Statistical Programming Jobs in Massachusetts (NOW HIRING)

Compass Therapeutics, Inc. was founded in 2014 and is headquartered in Boston, MA. We are an oncology-focused biopharmaceutical company discovering and developing proprietary antibody-based therapeutics to treat multiple diseases. Our robust pipeline currently includes four clinical assets spanning all phases of development, with novel mechanisms of action, and first-in-class or best-in-class potential across multiple tumor types. Our lead clinical-stage asset, tovecimig, has completed a randomized late-stage biliary tract cancer study and we are preparing for a BLA submission. We are now at an exciting inflection point as we scale our organization to support our first product launch. This is a unique and pivotal moment to join us and help make a meaningful impact on patients' lives. For more information, visit www.compasstherapeutics.com.

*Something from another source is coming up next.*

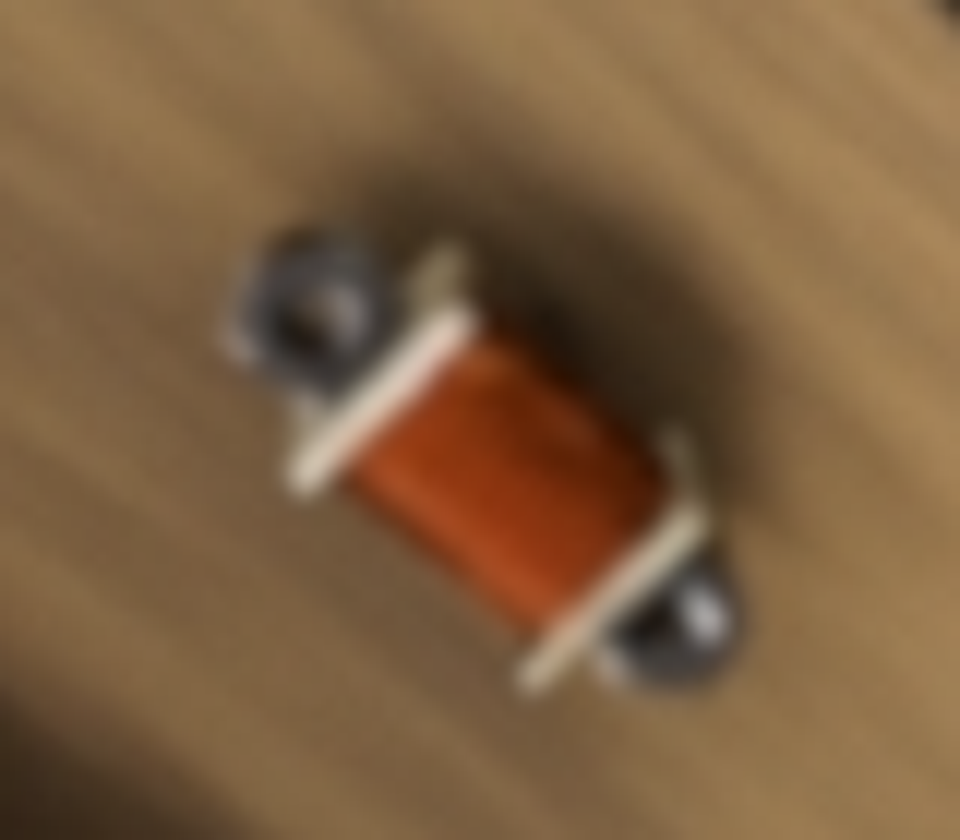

Our Clinical team is seeking a hands‑on strategic Senior Manager, Clinical Statistical Programmer, reporting to our Director of Biostatistics. The ideal candidate will have a proven track record of successfully leading clinical safety analysis and programming across multiple programs, in a fast-paced environment. This role combines deep technical expertise in SAS and R with ownership of ongoing safety maintenance and leadership in modern data visualization platforms. The individual will support active trials, long‑term safety monitoring, and the integration of complex data streams, including translational and real-world data (RWD).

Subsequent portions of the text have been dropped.